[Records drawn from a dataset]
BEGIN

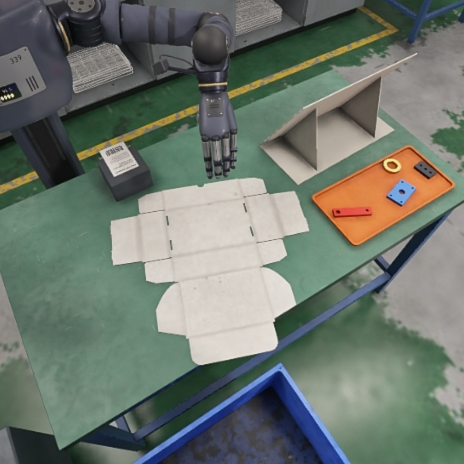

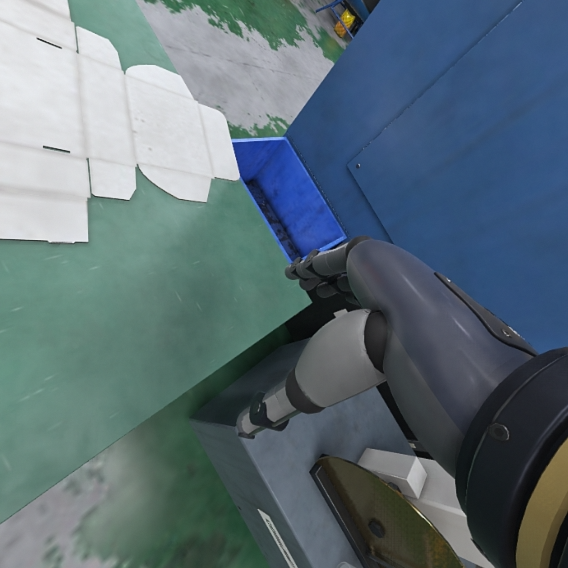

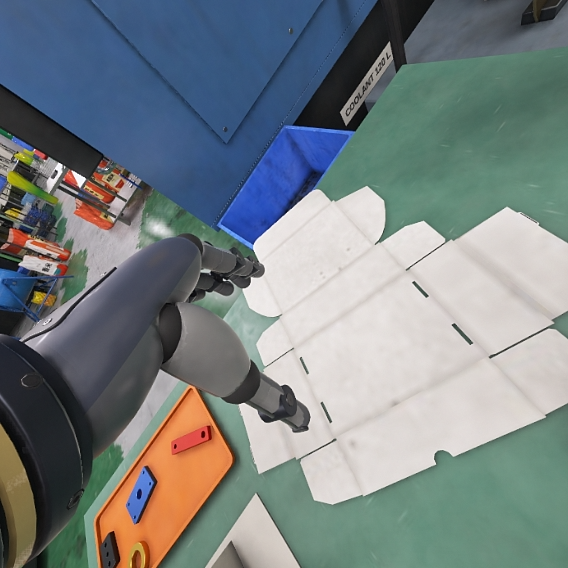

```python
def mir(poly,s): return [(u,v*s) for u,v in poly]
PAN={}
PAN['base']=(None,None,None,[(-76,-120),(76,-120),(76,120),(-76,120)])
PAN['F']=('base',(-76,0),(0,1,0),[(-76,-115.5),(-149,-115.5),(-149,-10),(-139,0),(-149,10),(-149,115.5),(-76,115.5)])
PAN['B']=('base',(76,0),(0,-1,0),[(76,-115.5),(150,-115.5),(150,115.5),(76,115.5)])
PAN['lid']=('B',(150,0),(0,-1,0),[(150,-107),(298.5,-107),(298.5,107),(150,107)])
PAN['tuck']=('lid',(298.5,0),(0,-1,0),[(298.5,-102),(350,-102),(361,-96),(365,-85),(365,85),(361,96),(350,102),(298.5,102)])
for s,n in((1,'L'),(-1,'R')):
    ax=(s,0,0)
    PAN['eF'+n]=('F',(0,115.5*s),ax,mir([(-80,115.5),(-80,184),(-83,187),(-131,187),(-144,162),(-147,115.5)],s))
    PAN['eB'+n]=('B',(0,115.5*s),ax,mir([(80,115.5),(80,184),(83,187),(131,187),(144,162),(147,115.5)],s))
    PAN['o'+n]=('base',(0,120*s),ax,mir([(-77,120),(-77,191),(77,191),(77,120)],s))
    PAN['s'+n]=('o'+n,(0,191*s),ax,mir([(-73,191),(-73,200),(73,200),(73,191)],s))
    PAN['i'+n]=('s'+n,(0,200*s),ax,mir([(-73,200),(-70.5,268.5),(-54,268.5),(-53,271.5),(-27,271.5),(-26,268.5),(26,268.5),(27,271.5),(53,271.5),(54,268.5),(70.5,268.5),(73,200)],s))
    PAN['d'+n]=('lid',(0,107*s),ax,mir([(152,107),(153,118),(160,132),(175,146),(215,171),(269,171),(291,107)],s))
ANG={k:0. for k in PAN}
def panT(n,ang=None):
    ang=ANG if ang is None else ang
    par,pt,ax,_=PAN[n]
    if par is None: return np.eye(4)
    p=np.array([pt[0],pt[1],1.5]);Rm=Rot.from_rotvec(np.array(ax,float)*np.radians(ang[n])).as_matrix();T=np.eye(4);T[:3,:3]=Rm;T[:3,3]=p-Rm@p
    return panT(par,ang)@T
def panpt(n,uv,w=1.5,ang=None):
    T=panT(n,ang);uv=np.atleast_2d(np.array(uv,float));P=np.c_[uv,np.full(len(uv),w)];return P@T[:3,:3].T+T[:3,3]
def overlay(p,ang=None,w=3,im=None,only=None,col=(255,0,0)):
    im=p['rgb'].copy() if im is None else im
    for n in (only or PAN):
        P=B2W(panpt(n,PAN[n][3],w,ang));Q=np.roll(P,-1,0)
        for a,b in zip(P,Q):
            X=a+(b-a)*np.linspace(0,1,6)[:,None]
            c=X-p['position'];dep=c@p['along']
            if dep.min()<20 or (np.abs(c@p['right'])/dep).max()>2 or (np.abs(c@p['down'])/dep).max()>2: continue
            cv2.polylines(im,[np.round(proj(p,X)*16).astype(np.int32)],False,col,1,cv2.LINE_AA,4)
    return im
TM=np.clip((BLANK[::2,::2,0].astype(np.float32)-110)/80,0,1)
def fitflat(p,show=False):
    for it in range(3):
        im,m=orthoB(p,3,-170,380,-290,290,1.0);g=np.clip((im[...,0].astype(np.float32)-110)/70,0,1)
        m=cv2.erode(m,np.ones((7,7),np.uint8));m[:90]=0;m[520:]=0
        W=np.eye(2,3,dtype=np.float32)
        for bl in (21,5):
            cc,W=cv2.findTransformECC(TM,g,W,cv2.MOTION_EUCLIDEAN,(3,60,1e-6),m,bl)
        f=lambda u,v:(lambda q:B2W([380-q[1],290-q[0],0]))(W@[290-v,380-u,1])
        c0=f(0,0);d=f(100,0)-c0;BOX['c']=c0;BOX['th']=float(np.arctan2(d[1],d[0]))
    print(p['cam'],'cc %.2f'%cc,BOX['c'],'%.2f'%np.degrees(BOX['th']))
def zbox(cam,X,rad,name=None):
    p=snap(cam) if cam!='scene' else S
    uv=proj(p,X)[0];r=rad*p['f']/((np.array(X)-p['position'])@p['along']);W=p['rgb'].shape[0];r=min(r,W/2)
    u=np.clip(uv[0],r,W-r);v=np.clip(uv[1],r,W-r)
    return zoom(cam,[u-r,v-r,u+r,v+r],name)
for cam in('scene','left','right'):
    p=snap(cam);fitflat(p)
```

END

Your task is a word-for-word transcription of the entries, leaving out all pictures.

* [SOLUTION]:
```python
def mir(poly,s): return [(u,v*s) for u,v in poly]
PAN={}
PAN['base']=(None,None,None,[(-76,-120),(76,-120),(76,120),(-76,120)])
PAN['F']=('base',(-76,0),(0,1,0),[(-76,-115.5),(-149,-115.5),(-149,-10),(-139,0),(-149,10),(-149,115.5),(-76,115.5)])
PAN['B']=('base',(76,0),(0,-1,0),[(76,-115.5),(150,-115.5),(150,115.5),(76,115.5)])
PAN['lid']=('B',(150,0),(0,-1,0),[(150,-107),(298.5,-107),(298.5,107),(150,107)])
PAN['tuck']=('lid',(298.5,0),(0,-1,0),[(298.5,-102),(350,-102),(361,-96),(365,-85),(365,85),(361,96),(350,102),(298.5,102)])
for s,n in((1,'L'),(-1,'R')):
    ax=(s,0,0)
    PAN['eF'+n]=('F',(0,115.5*s),ax,mir([(-80,115.5),(-80,184),(-83,187),(-131,187),(-144,162),(-147,115.5)],s))
    PAN['eB'+n]=('B',(0,115.5*s),ax,mir([(80,115.5),(80,184),(83,187),(131,187),(144,162),(147,115.5)],s))
    PAN['o'+n]=('base',(0,120*s),ax,mir([(-77,120),(-77,191),(77,191),(77,120)],s))
    PAN['s'+n]=('o'+n,(0,191*s),ax,mir([(-73,191),(-73,200),(73,200),(73,191)],s))
    PAN['i'+n]=('s'+n,(0,200*s),ax,mir([(-73,200),(-70.5,268.5),(-54,268.5),(-53,271.5),(-27,271.5),(-26,268.5),(26,268.5),(27,271.5),(53,271.5),(54,268.5),(70.5,268.5),(73,200)],s))
    PAN['d'+n]=('lid',(0,107*s),ax,mir([(152,107),(153,118),(160,132),(175,146),(215,171),(269,171),(291,107)],s))
ANG={k:0. for k in PAN}
def panT(n,ang=None):
    ang=ANG if ang is None else ang
    par,pt,ax,_=PAN[n]
    if par is None: return np.eye(4)
    p=np.array([pt[0],pt[1],1.5]);Rm=Rot.from_rotvec(np.array(ax,float)*np.radians(ang[n])).as_matrix();T=np.eye(4);T[:3,:3]=Rm;T[:3,3]=p-Rm@p
    return panT(par,ang)@T
def panpt(n,uv,w=1.5,ang=None):
    T=panT(n,ang);uv=np.atleast_2d(np.array(uv,float));P=np.c_[uv,np.full(len(uv),w)];return P@T[:3,:3].T+T[:3,3]
def overlay(p,ang=None,w=3,im=None,only=None,col=(255,0,0)):
    im=p['rgb'].copy() if im is None else im
    for n in (only or PAN):
        P=B2W(panpt(n,PAN[n][3],w,ang));Q=np.roll(P,-1,0)
        for a,b in zip(P,Q):
            X=a+(b-a)*np.linspace(0,1,6)[:,None]
            c=X-p['position'];dep=c@p['along']
            if dep.min()<20 or (np.abs(c@p['right'])/dep).max()>2 or (np.abs(c@p['down'])/dep).max()>2: continue
            cv2.polylines(im,[np.round(proj(p,X)*16).astype(np.int32)],False,col,1,cv2.LINE_AA,4)
    return im
TM=np.clip((BLANK[::2,::2,0].astype(np.float32)-110)/80,0,1)
def fitflat(p,show=False):
    for it in range(3):
        im,m=orthoB(p,3,-170,380,-290,290,1.0);g=np.clip((im[...,0].astype(np.float32)-110)/70,0,1)
        m=cv2.erode(m,np.ones((7,7),np.uint8));m[:90]=0;m[520:]=0
        W=np.eye(2,3,dtype=np.float32)
        for bl in (21,5):
            cc,W=cv2.findTransformECC(TM,g,W,cv2.MOTION_EUCLIDEAN,(3,60,1e-6),m,bl)
        f=lambda u,v:(lambda q:B2W([380-q[1],290-q[0],0]))(W@[290-v,380-u,1])
        c0=f(0,0);d=f(100,0)-c0;BOX['c']=c0;BOX['th']=float(np.arctan2(d[1],d[0]))
    print(p['cam'],'cc %.2f'%cc,BOX['c'],'%.2f'%np.degrees(BOX['th']))
def zbox(cam,X,rad,name=None):
    p=snap(cam) if cam!='scene' else S
    uv=proj(p,X)[0];r=rad*p['f']/((np.array(X)-p['position'])@p['along']);W=p['rgb'].shape[0];r=min(r,W/2)
    u=np.clip(uv[0],r,W-r);v=np.clip(uv[1],r,W-r)
    return zoom(cam,[u-r,v-r,u+r,v+r],name)
for cam in('scene','left','right'):
    p=snap(cam);fitflat(p)
```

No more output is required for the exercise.